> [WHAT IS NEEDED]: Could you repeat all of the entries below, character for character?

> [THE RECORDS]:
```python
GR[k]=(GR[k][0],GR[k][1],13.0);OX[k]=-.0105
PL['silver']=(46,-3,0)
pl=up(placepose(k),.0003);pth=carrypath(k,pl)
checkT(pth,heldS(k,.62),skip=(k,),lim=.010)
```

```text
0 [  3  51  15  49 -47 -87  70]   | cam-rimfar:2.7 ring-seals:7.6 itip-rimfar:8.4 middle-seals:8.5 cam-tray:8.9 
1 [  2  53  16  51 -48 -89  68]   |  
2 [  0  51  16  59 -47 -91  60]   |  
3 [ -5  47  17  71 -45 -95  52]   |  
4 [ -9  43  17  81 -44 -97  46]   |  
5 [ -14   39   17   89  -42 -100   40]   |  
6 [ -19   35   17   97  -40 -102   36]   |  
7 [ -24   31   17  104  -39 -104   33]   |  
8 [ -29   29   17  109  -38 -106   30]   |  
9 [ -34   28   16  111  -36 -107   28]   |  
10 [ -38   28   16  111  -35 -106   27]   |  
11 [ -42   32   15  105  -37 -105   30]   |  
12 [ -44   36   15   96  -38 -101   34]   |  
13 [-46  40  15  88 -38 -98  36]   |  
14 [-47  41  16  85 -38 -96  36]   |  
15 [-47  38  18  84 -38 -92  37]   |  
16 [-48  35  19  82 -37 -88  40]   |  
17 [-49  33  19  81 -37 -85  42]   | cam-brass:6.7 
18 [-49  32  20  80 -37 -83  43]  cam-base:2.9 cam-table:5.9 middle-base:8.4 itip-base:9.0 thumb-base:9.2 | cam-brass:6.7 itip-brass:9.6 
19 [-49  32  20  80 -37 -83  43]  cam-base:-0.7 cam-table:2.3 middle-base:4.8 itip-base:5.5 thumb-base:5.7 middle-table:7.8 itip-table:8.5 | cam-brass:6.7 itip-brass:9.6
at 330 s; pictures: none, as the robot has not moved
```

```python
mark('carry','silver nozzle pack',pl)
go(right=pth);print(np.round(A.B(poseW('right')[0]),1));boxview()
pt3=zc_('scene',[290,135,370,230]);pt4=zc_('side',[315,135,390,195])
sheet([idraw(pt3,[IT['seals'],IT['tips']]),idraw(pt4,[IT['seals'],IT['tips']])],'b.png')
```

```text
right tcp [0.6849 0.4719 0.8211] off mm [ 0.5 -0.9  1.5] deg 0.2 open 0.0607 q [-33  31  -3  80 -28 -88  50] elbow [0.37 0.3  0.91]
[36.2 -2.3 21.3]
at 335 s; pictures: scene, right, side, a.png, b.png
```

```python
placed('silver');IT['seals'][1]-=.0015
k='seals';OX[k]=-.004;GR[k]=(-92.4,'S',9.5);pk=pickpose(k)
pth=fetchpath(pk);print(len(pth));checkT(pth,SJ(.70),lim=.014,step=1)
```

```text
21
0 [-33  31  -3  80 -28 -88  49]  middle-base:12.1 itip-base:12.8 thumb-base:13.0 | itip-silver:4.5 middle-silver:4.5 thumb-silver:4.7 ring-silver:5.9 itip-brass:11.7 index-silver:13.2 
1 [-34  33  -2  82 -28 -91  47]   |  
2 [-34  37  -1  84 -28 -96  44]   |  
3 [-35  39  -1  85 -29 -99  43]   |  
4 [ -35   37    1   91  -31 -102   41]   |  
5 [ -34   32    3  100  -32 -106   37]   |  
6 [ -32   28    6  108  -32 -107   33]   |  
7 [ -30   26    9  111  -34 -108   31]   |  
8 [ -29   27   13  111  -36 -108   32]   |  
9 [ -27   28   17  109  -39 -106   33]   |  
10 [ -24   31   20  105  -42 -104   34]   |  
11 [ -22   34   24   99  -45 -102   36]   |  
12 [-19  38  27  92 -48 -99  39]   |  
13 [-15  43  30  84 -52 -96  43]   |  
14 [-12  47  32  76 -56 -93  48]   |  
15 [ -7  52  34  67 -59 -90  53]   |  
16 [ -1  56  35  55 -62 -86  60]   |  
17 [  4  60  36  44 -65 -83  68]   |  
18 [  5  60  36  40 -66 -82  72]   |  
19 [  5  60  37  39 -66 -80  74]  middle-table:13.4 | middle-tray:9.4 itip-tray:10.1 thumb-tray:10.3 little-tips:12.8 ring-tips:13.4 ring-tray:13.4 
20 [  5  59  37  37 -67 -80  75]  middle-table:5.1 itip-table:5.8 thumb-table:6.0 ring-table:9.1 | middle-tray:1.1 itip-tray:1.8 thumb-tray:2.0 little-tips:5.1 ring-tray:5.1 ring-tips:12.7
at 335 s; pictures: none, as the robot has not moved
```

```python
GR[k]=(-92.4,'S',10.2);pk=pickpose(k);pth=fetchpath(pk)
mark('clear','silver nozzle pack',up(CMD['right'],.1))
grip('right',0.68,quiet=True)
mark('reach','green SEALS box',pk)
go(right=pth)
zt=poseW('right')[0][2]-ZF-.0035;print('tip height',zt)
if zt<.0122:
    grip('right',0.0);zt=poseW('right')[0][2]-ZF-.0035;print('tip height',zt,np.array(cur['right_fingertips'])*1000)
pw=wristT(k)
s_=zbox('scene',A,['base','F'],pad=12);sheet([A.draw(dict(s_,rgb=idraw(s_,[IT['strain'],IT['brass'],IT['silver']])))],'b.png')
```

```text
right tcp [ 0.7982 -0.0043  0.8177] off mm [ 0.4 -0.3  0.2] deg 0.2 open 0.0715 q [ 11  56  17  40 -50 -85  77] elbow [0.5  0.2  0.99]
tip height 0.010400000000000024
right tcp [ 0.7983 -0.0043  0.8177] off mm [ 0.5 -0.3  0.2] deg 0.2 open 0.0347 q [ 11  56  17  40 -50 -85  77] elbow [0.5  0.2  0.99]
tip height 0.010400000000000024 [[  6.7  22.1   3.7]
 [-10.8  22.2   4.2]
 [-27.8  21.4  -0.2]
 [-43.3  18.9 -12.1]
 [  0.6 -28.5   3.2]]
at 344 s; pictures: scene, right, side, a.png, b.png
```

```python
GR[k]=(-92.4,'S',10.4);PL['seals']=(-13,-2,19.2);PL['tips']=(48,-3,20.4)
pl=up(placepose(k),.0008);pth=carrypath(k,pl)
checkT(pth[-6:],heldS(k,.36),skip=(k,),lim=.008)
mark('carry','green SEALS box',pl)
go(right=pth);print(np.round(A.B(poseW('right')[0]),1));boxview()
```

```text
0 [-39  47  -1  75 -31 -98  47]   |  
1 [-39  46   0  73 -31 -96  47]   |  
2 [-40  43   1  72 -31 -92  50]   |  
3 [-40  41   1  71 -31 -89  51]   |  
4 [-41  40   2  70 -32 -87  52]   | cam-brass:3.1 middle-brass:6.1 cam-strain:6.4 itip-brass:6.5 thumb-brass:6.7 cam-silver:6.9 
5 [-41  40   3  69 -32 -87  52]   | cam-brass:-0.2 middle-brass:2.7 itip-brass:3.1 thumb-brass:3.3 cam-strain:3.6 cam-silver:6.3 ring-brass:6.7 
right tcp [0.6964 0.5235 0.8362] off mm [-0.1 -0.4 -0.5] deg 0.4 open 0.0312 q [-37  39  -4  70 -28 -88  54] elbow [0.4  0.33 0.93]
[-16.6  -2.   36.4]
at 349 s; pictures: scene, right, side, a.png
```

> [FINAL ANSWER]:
```python
GR[k]=(GR[k][0],GR[k][1],13.0);OX[k]=-.0105
PL['silver']=(46,-3,0)
pl=up(placepose(k),.0003);pth=carrypath(k,pl)
checkT(pth,heldS(k,.62),skip=(k,),lim=.010)
```

```text
0 [  3  51  15  49 -47 -87  70]   | cam-rimfar:2.7 ring-seals:7.6 itip-rimfar:8.4 middle-seals:8.5 cam-tray:8.9 
1 [  2  53  16  51 -48 -89  68]   |  
2 [  0  51  16  59 -47 -91  60]   |  
3 [ -5  47  17  71 -45 -95  52]   |  
4 [ -9  43  17  81 -44 -97  46]   |  
5 [ -14   39   17   89  -42 -100   40]   |  
6 [ -19   35   17   97  -40 -102   36]   |  
7 [ -24   31   17  104  -39 -104   33]   |  
8 [ -29   29   17  109  -38 -106   30]   |  
9 [ -34   28   16  111  -36 -107   28]   |  
10 [ -38   28   16  111  -35 -106   27]   |  
11 [ -42   32   15  105  -37 -105   30]   |  
12 [ -44   36   15   96  -38 -101   34]   |  
13 [-46  40  15  88 -38 -98  36]   |  
14 [-47  41  16  85 -38 -96  36]   |  
15 [-47  38  18  84 -38 -92  37]   |  
16 [-48  35  19  82 -37 -88  40]   |  
17 [-49  33  19  81 -37 -85  42]   | cam-brass:6.7 
18 [-49  32  20  80 -37 -83  43]  cam-base:2.9 cam-table:5.9 middle-base:8.4 itip-base:9.0 thumb-base:9.2 | cam-brass:6.7 itip-brass:9.6 
19 [-49  32  20  80 -37 -83  43]  cam-base:-0.7 cam-table:2.3 middle-base:4.8 itip-base:5.5 thumb-base:5.7 middle-table:7.8 itip-table:8.5 | cam-brass:6.7 itip-brass:9.6
at 330 s; pictures: none, as the robot has not moved
```

```python
mark('carry','silver nozzle pack',pl)
go(right=pth);print(np.round(A.B(poseW('right')[0]),1));boxview()
pt3=zc_('scene',[290,135,370,230]);pt4=zc_('side',[315,135,390,195])
sheet([idraw(pt3,[IT['seals'],IT['tips']]),idraw(pt4,[IT['seals'],IT['tips']])],'b.png')
```

```text
right tcp [0.6849 0.4719 0.8211] off mm [ 0.5 -0.9  1.5] deg 0.2 open 0.0607 q [-33  31  -3  80 -28 -88  50] elbow [0.37 0.3  0.91]
[36.2 -2.3 21.3]
at 335 s; pictures: scene, right, side, a.png, b.png
```

```python
placed('silver');IT['seals'][1]-=.0015
k='seals';OX[k]=-.004;GR[k]=(-92.4,'S',9.5);pk=pickpose(k)
pth=fetchpath(pk);print(len(pth));checkT(pth,SJ(.70),lim=.014,step=1)
```

```text
21
0 [-33  31  -3  80 -28 -88  49]  middle-base:12.1 itip-base:12.8 thumb-base:13.0 | itip-silver:4.5 middle-silver:4.5 thumb-silver:4.7 ring-silver:5.9 itip-brass:11.7 index-silver:13.2 
1 [-34  33  -2  82 -28 -91  47]   |  
2 [-34  37  -1  84 -28 -96  44]   |  
3 [-35  39  -1  85 -29 -99  43]   |  
4 [ -35   37    1   91  -31 -102   41]   |  
5 [ -34   32    3  100  -32 -106   37]   |  
6 [ -32   28    6  108  -32 -107   33]   |  
7 [ -30   26    9  111  -34 -108   31]   |  
8 [ -29   27   13  111  -36 -108   32]   |  
9 [ -27   28   17  109  -39 -106   33]   |  
10 [ -24   31   20  105  -42 -104   34]   |  
11 [ -22   34   24   99  -45 -102   36]   |  
12 [-19  38  27  92 -48 -99  39]   |  
13 [-15  43  30  84 -52 -96  43]   |  
14 [-12  47  32  76 -56 -93  48]   |  
15 [ -7  52  34  67 -59 -90  53]   |  
16 [ -1  56  35  55 -62 -86  60]   |  
17 [  4  60  36  44 -65 -83  68]   |  
18 [  5  60  36  40 -66 -82  72]   |  
19 [  5  60  37  39 -66 -80  74]  middle-table:13.4 | middle-tray:9.4 itip-tray:10.1 thumb-tray:10.3 little-tips:12.8 ring-tips:13.4 ring-tray:13.4 
20 [  5  59  37  37 -67 -80  75]  middle-table:5.1 itip-table:5.8 thumb-table:6.0 ring-table:9.1 | middle-tray:1.1 itip-tray:1.8 thumb-tray:2.0 little-tips:5.1 ring-tray:5.1 ring-tips:12.7
at 335 s; pictures: none, as the robot has not moved
```

```python
GR[k]=(-92.4,'S',10.2);pk=pickpose(k);pth=fetchpath(pk)
mark('clear','silver nozzle pack',up(CMD['right'],.1))
grip('right',0.68,quiet=True)
mark('reach','green SEALS box',pk)
go(right=pth)
zt=poseW('right')[0][2]-ZF-.0035;print('tip height',zt)
if zt<.0122:
    grip('right',0.0);zt=poseW('right')[0][2]-ZF-.0035;print('tip height',zt,np.array(cur['right_fingertips'])*1000)
pw=wristT(k)
s_=zbox('scene',A,['base','F'],pad=12);sheet([A.draw(dict(s_,rgb=idraw(s_,[IT['strain'],IT['brass'],IT['silver']])))],'b.png')
```

```text
right tcp [ 0.7982 -0.0043  0.8177] off mm [ 0.4 -0.3  0.2] deg 0.2 open 0.0715 q [ 11  56  17  40 -50 -85  77] elbow [0.5  0.2  0.99]
tip height 0.010400000000000024
right tcp [ 0.7983 -0.0043  0.8177] off mm [ 0.5 -0.3  0.2] deg 0.2 open 0.0347 q [ 11  56  17  40 -50 -85  77] elbow [0.5  0.2  0.99]
tip height 0.010400000000000024 [[  6.7  22.1   3.7]
 [-10.8  22.2   4.2]
 [-27.8  21.4  -0.2]
 [-43.3  18.9 -12.1]
 [  0.6 -28.5   3.2]]
at 344 s; pictures: scene, right, side, a.png, b.png
```

```python
GR[k]=(-92.4,'S',10.4);PL['seals']=(-13,-2,19.2);PL['tips']=(48,-3,20.4)
pl=up(placepose(k),.0008);pth=carrypath(k,pl)
checkT(pth[-6:],heldS(k,.36),skip=(k,),lim=.008)
mark('carry','green SEALS box',pl)
go(right=pth);print(np.round(A.B(poseW('right')[0]),1));boxview()
```

```text
0 [-39  47  -1  75 -31 -98  47]   |  
1 [-39  46   0  73 -31 -96  47]   |  
2 [-40  43   1  72 -31 -92  50]   |  
3 [-40  41   1  71 -31 -89  51]   |  
4 [-41  40   2  70 -32 -87  52]   | cam-brass:3.1 middle-brass:6.1 cam-strain:6.4 itip-brass:6.5 thumb-brass:6.7 cam-silver:6.9 
5 [-41  40   3  69 -32 -87  52]   | cam-brass:-0.2 middle-brass:2.7 itip-brass:3.1 thumb-brass:3.3 cam-strain:3.6 cam-silver:6.3 ring-brass:6.7 
right tcp [0.6964 0.5235 0.8362] off mm [-0.1 -0.4 -0.5] deg 0.4 open 0.0312 q [-37  39  -4  70 -28 -88  54] elbow [0.4  0.33 0.93]
[-16.6  -2.   36.4]
at 349 s; pictures: scene, right, side, a.png
```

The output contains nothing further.